Don Davis and Bruce Ward
The executions of Don Davis and Bruce Ward have been stayed
The top court in Arkansas has halted two executions that were due to start a series of seven in 11 days. 

The state's Supreme Court acted hours before convicted murderers Don Davis and Bruce Ward were due to die, but the Davis decision could yet be reversed.

Their lawyers had argued they were mentally unfit to face execution and were denied proper assessment. But there was a victory for the state when a federal court lifted an order that blocked all seven executions.


A blanket ruling made on Saturday that the executions could not go ahead because the lethal injection causes suffering has been overruled.

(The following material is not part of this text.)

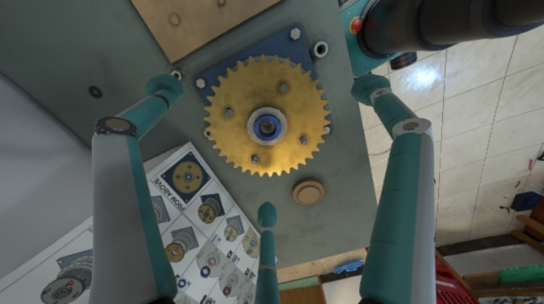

The unprecedented pace at which Arkansas will put the seven men to death has drawn international attention.

It is driven by the state's desire to use a batch of drugs before it expires later this month.
But it has been condemned by critics as an inhumane "assembly line".

What happened on Monday?

There were two rulings - in the first, the Arkansas Supreme Court stayed the executions of Davis and Ward, in a 4-3 decision. They have each spent more than 20 years on death row.

The state's attorney general's office said it would not appeal against the stay for Ward but it would appeal in the case of Davis, so he could yet be put to death on Monday.

Davis was served his last meal and moved to the Cummins Unit, which holds the lethal injection gurney.

In the other decision, the 8th US Circuit Court of Appeals in St Louis vacated the weekend ruling to halt all seven executions.